FFT-based ocean-wave rendering, implemented in Godot

Original Article ↗ Hacker News Discussion ↗

Overall reception

  • Many commenters find the demo stunning, “National Geographic”-level, and the best real‑time ocean they’ve seen.
  • Several emphasize how remarkable it is that this runs interactively; effects that once took days of offline rendering now update in real time.
  • Some want it as a lock screen or ambient display and note it strongly increases their interest in graphics and Godot.

Visual realism and perceived issues

  • Multiple people with sailing or coastal experience say the waves look too steep, tall, and pointy, more like mountains or syrup than water.
  • Critiques include: lack of breaking waves, overly sharp crests, foam shooting straight up instead of curling, missing darker wind‑patch patterns, and high‑frequency ripples riding unrealistically on longer swells.
  • Others say that at a glance it’s convincing, especially the swell motion, though still in the “uncanny valley.”
  • Clarification is given that this targets open‑ocean swell; breaking and spray are post‑effects, not fully physical.

Technical approach (FFT, spectra, Gerstner)

  • The approach uses inverse FFT: generate wave spectra in frequency space, then transform back to get a time‑domain surface.
  • Commenters note this is based on 20‑year‑old ocean‑simulation research, now just done in real time.
  • Discussion contrasts FFT‑based oceans with Gerstner (trochoidal) waves: Gerstner is simpler and cheaper, FFT more physically grounded.
  • Several highlight that this is linear superposition; it breaks down for very large, nonlinear or rogue waves and does not model full CFD phenomena like vortices.

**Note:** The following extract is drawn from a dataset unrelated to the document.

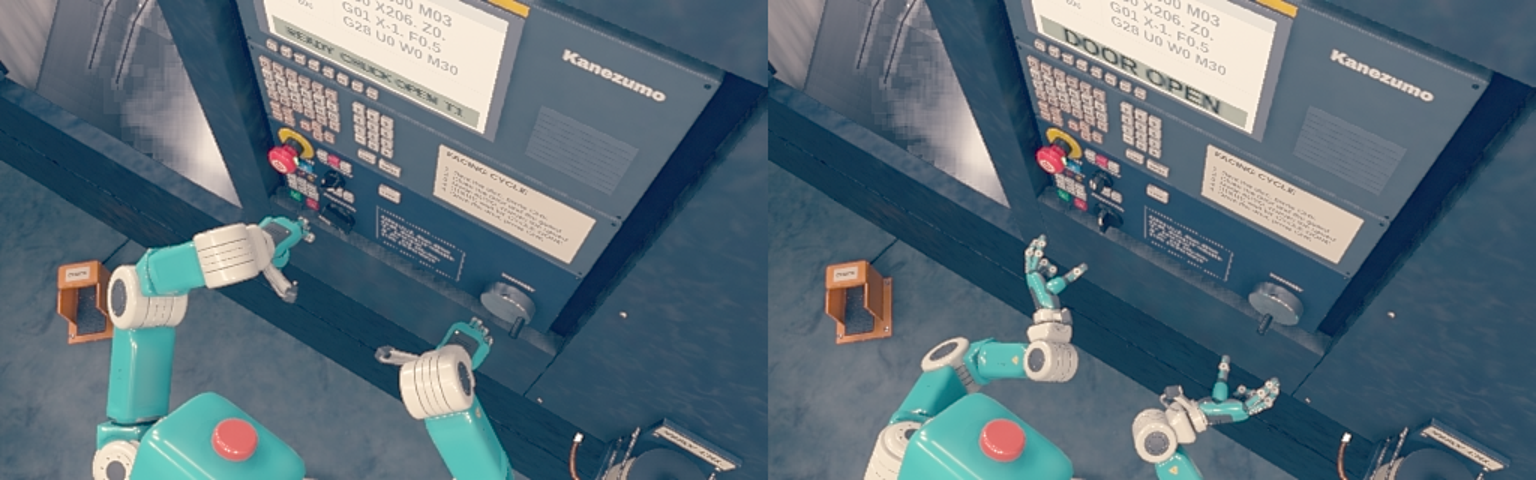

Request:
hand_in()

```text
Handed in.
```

Engine, implementation, and performance

  • Godot is praised as open source with a strong community; some say switching to it unlocked long‑stalled projects.
  • The project is a standard Godot project; users report it runs impressively on their machines.
  • One comment notes the main mesh is ~330k vertices; foam particles might be optimizable by emitting only where foam density is high.

Interaction with objects and gameplay

  • A key limitation raised: FFT grids make local interactions (ships cutting waves, reflections from obstacles, shoreline effects) difficult.
  • Linked papers suggest combining FFT with convolution‑based methods; others suggest gameplay hacks via sampling the heightfield and adding particle effects.
  • Some worry this may limit use to background oceans rather than tightly interacting gameplay.

Learning, math, and motivation

  • Questions about the math lead to explanations referencing Fourier transforms, signal processing, and understanding time vs frequency domains.
  • Several commenters reflect that projects like this rekindle interest in “fun” graphics work versus routine application glue code, with encouragement to pursue such explorations gradually.